Ağrılarım Psikolojik mi?
Ağrılarım Psikolojik mi?
Ağrı, yıllardır araştırılan anlaşılması güç bir terimdir. Bu konuda yüzlerce kitap ve makale yazılmıştır. Her insanın ağrıyı tanımlama şekli dolayısıyla ağrıyı hissetme şekli de farklıdır. Sinir sistemimizde ağrıyı hissetmemizi sağlayan mekanizmalar vardır. Aslında ağrı, vücudumuzdaki bir bozukluğu, yanlış giden şeyleri haber verdiği için iyileşme yolunda önemli yardımcılarımızdan biridir. Eğer ağrı hissetmeseydik vücudumuza farkında olmadan zarar verir, var olan bozuklukları iyileştirme gayretine girmezdik.
Ağrı reseptörleri serbest sinir uçlarıdır ve farklı şekillerde uyarılabilir. Mekanik güç, kimyasal maddeler, aşırı sıcak, aşırı soğuk, kan dolaşımında azalma veya dokuya gelen oksijenin azalması ağrıya sebep olabilir.
Aslında vücudumuz başka bir sistemdeki bozukluğu sinir sistemi yoluyla bize haber verir. Buna ağrı denir. Ama bazen de ağrıyı sinir sistemimizdeki patolojilerden ya da psikolojik problemlerimizden dolayı hissederiz. Bunu ayırt etmek ise bazen oldukça zor olabilir.
Çünkü fizyolojik kaynaklı bir ağrı da psikolojik durumun kötüleşmesiyle artabilir.
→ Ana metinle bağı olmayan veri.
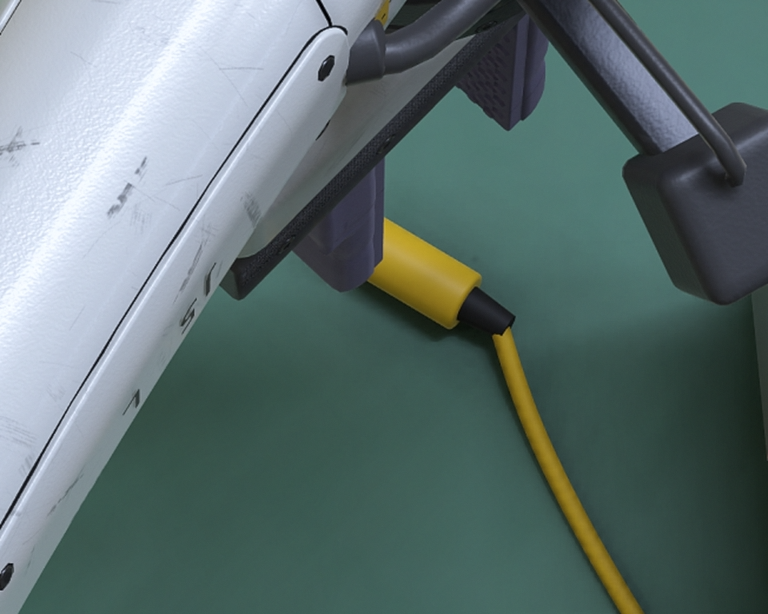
Psikolojik durumun kötüleşmesi fizyolojik ağrı yaratabilir.
Ağrınızın sebebi psikolojik durumunuz ya da sinir sistemi hassasiyetinizin olabileceği gibi, psikolojik durumunuzun ve sinir sistemi hassasiyetinizin sebebi de ağrılarınız olabilir. Bu kısır döngüyü kırmak farkındalıkla başlar.
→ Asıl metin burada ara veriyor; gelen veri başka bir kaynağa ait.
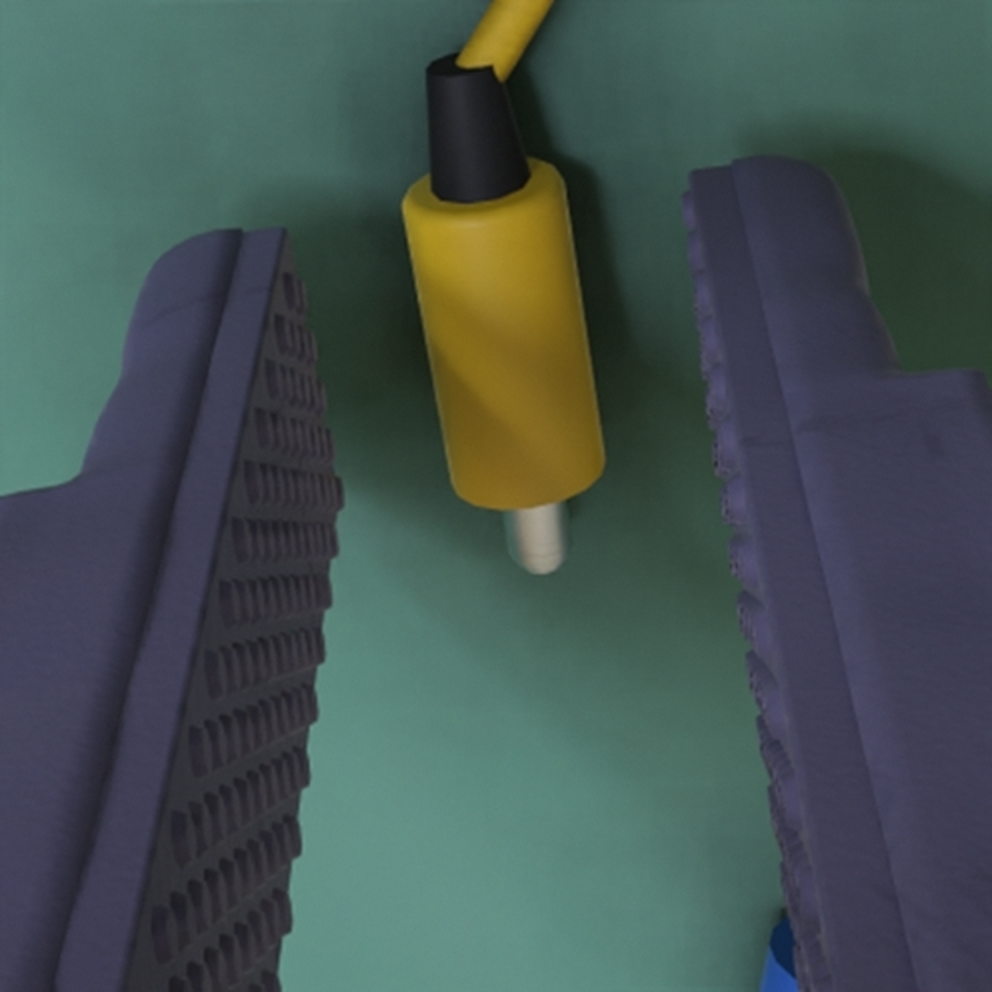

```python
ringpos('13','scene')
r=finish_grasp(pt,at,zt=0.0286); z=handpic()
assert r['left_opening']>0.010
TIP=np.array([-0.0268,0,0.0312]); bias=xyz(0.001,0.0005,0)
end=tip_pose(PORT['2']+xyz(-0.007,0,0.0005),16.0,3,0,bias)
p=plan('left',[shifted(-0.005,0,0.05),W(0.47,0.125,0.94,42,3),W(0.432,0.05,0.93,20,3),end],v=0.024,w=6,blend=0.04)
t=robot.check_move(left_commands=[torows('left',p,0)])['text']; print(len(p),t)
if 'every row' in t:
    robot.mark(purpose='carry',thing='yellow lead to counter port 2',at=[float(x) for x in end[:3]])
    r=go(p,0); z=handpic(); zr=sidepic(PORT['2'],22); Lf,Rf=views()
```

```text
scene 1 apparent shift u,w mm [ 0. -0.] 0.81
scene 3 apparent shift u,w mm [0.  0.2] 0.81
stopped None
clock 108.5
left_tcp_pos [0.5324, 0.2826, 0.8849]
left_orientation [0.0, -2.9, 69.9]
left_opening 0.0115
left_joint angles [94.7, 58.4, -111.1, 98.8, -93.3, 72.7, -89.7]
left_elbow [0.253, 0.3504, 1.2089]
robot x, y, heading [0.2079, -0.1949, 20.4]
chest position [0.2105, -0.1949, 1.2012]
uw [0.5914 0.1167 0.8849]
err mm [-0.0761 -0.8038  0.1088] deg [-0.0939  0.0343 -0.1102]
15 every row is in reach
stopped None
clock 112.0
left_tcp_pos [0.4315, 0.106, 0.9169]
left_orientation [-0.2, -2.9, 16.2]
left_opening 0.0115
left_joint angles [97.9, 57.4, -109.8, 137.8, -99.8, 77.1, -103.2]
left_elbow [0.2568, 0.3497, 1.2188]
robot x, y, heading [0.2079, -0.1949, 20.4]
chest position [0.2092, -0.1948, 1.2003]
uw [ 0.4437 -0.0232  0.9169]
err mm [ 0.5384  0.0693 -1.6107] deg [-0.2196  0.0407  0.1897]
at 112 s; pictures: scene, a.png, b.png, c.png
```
Vücut farkındalığının en bilimsel yolu egzersiz, manuel terapi gibi çeşitli fizyoterapi yöntemlerinin bilinçli bir şekilde uygulanmasıdır.
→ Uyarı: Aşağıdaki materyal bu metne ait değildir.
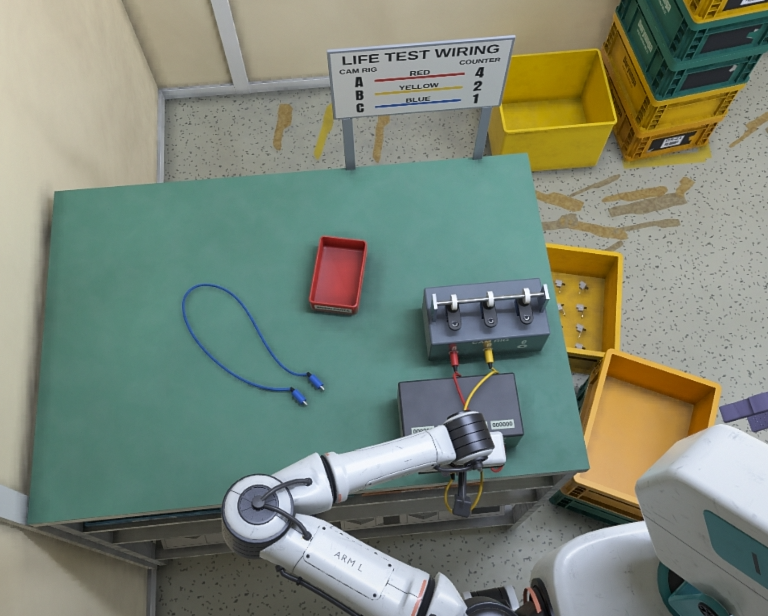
Psikolojik ağrının bir diğer sebebi de sempatik sinir sistemi aktivasyonunu azaltamamak olabilir. Sempatik sinir sistemi aktivasyonu ile vücudumuza “ savaş ya da kaç” emri verilir. Bazen çok gerekli olan bu duruma devamlı maruz kaldığımızda ise vücudumuzda problemler ortaya çıkmaya başlar.
Çünkü sempatik sinir sistemiyle dolaşım kas iskelet sistemine yönlendirilir, vücudumuza kaçması emredilir fakat ortada öyle bir durum yokken vücudumuzun devamlı uyarılması kaslarımızda ağrı yaratabilir. Ve bu durum ağrı stres döngüsünü tetikleyebilir.
Çözüm parasempatik sinir sistemini yani gevşememizi sağlayacak olan sistemimizi aktive etmeyi öğrenmektir.
Parasempatik sinir sistemimizi çeşitli gevşeme egzersizleriyle, nefes çalışmalarıyla, aerobik egzersizlerinden sonra etkili dinlenme ile aktive edebiliriz.
Ayrıca bazı bitki çayları, hoş kokular, güzel müzikler de işe yarayabilir. Klinik egzersizler, sağlıklı beslenme ve psikolojik destekle ağrı stres döngüsünden ilaçsız kurtulabilirsiniz. Ağrılarım psikolojik mi diye sorulduğunda önemli olan durumu fark etmek ve harekete geçmektir.